Der Knüppel bleibt im Sack. Das einzige was Angela Köhler beim Kaviarmachen herausholt ist eine Tragetasche. Dort hinein legt sie die Störweibchen, dreht sie auf den Rücken und massiert den Bauch, bis die Eier herauskommen. Die fallen in eine Schüssel mit einer Lösung aus speziellen Signalstoffen, Wasserstoffperoxid und Kalziumionen. Diese molekularen Botenstoffe sorgen dafür , dass die Ei-Hülle hart und widerstandsfähig wird und der Rogen nicht bei Berührung mit Wasser verklumpt.

In der Natur wird die Aushärtung bei der Befruchtung durch Spermienzellen ausgelöst. Je nach Konzentration und Verweildauer in der Lösung entstehen unterschiedliche Gewebeformen, von körnig bis glatt.

Ein Vorteil von Köhlers Methode: Bei der Tötung bleiben keine Follikel und Blutgefäße auf der Ei-Membran haften, „ein Paradies für Bakterien.“ Für die 50-g-Dose zahlt man beim deutschen Lachskontor 99 €, die gleiche Menge gibt es auch um 74,90 € (Caviar Per Sé Iranian).
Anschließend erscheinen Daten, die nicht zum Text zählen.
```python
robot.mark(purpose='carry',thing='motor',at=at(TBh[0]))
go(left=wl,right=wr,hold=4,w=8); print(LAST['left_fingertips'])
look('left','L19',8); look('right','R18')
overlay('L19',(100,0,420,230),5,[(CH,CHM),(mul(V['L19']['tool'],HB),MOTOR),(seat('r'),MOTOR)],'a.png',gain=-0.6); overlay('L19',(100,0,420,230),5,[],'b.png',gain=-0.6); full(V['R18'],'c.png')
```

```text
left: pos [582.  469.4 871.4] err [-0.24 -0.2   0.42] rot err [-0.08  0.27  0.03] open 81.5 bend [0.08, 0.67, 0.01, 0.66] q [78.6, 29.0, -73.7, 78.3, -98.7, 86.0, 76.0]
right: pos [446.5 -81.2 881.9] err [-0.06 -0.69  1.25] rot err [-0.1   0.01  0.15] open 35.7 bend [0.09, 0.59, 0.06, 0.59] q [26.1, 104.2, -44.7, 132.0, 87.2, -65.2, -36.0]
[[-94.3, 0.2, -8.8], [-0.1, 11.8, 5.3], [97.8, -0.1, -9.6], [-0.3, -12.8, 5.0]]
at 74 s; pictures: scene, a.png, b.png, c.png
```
Deutscher Online-Fischversand: www.lachskontor.de

Vokabel Kaviar kommt aus dem Persischen, von „chav-jar“ („Kuchen der Freude“).

Fastenspeise In Russland wird Kaviar das 1. Mal 1240 erwähnt. Die orthodoxe Kirche erlaubte den Genuss in der Fastenzeit.

Guter Tausch 100 Schafe - Das war im alten Rom der Gegenwert einer Amphore Störfleisch.